19. The Misadventures of Awkward Black Girl
By Issa Rae
The first words in the Barnes and Noble overview of this book are: The “brilliantly wry” (Lena Dunham) and “lovably awkward” (Mindy Kaling) New York Times bestseller from the creator of HBO’s Insecure. I feel like that should be enough to get you to read this one or at least add it to the list of books you’ll read when you have time to read again.
20. Year of Yes: How to Dance It Out, Stand in the Sun and Be Your Own Person
By Shonda Rhimes
It’s no surprise that this one made the cut. It came from the beautiful mind of executive producer Shonda Rhimes, who created hit television series Grey’s Anatomy, Private Practice and Scandal. She is also the executive producer of the TV series How to Get Away With Murder.
21. Harry Potter and the Sorcerer’s Stone
By J.K. Rowling
Not only is the bride’s sister a Harry Potter fan with her very own shrine to prove it, J.K. Rowling is definitely down enough to earn herself a spot on this list, and for her very first published book. She not only defended Serena Williams in 2015 when a Twitter troll said she was built like a man, the author’s own success story is the stuff of pure inspiration.
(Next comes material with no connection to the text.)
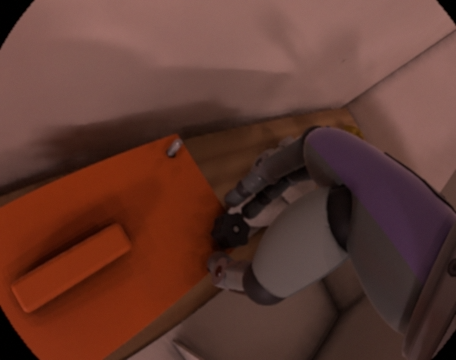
After all, she was once “a single mother, broke in a coffee shop, writing Harry Potter on a napkin,” according to Newsweek.
22. We’re Going to Need More Wine: Stories That Are Funny, Complicated, and True
By Gabrielle Union
In this book of essays, actress Gabrielle Union talks about her life growing up black in a white California suburb. She deals with issues of race, inequality and sexism in Hollywood and reveals that she is a sexual assault victim.